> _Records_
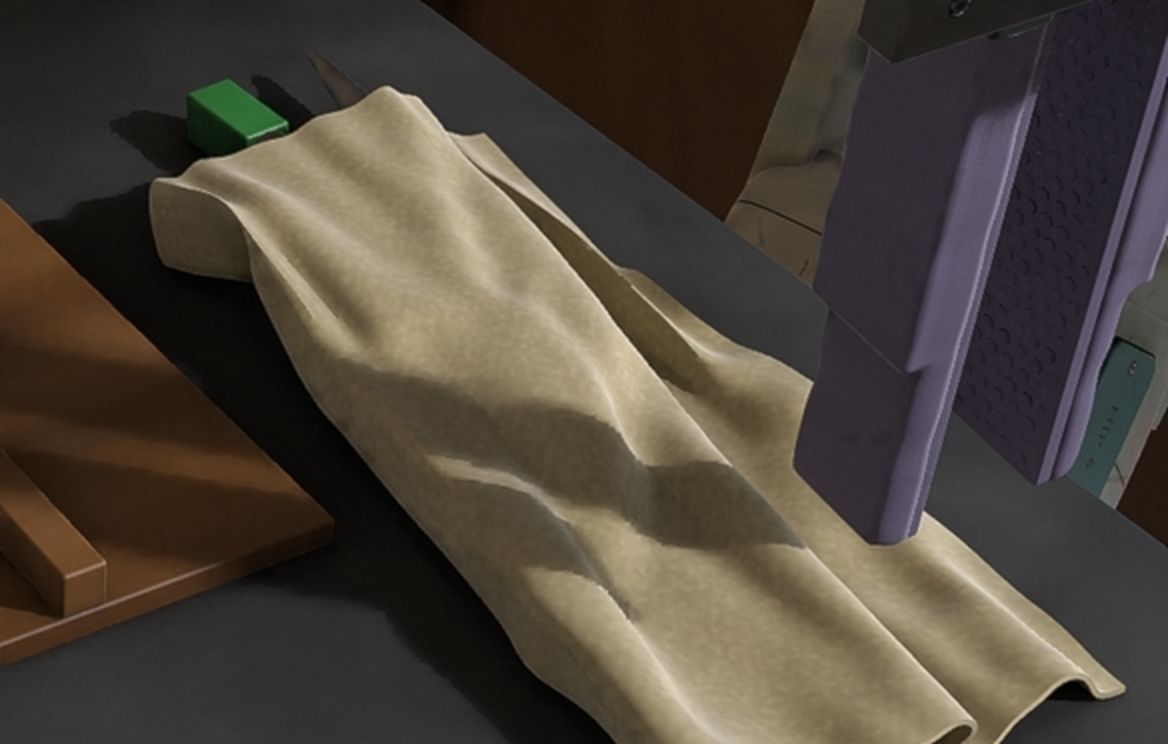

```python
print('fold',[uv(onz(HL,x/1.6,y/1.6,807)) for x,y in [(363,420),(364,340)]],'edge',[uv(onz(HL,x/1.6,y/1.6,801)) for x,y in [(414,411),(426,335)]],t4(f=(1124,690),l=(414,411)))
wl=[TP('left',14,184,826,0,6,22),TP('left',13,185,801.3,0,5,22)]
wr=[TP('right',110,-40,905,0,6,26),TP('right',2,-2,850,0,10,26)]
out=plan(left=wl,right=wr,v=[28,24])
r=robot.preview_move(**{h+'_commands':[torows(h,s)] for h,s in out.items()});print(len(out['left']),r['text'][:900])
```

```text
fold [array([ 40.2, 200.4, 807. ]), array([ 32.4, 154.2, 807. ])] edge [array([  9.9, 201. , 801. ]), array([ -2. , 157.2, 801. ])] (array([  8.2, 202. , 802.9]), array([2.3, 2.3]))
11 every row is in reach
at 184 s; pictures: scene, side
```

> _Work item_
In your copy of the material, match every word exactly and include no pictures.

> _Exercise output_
```python
print('fold',[uv(onz(HL,x/1.6,y/1.6,807)) for x,y in [(363,420),(364,340)]],'edge',[uv(onz(HL,x/1.6,y/1.6,801)) for x,y in [(414,411),(426,335)]],t4(f=(1124,690),l=(414,411)))
wl=[TP('left',14,184,826,0,6,22),TP('left',13,185,801.3,0,5,22)]
wr=[TP('right',110,-40,905,0,6,26),TP('right',2,-2,850,0,10,26)]
out=plan(left=wl,right=wr,v=[28,24])
r=robot.preview_move(**{h+'_commands':[torows(h,s)] for h,s in out.items()});print(len(out['left']),r['text'][:900])
```

```text
fold [array([ 40.2, 200.4, 807. ]), array([ 32.4, 154.2, 807. ])] edge [array([  9.9, 201. , 801. ]), array([ -2. , 157.2, 801. ])] (array([  8.2, 202. , 802.9]), array([2.3, 2.3]))
11 every row is in reach
at 184 s; pictures: scene, side
```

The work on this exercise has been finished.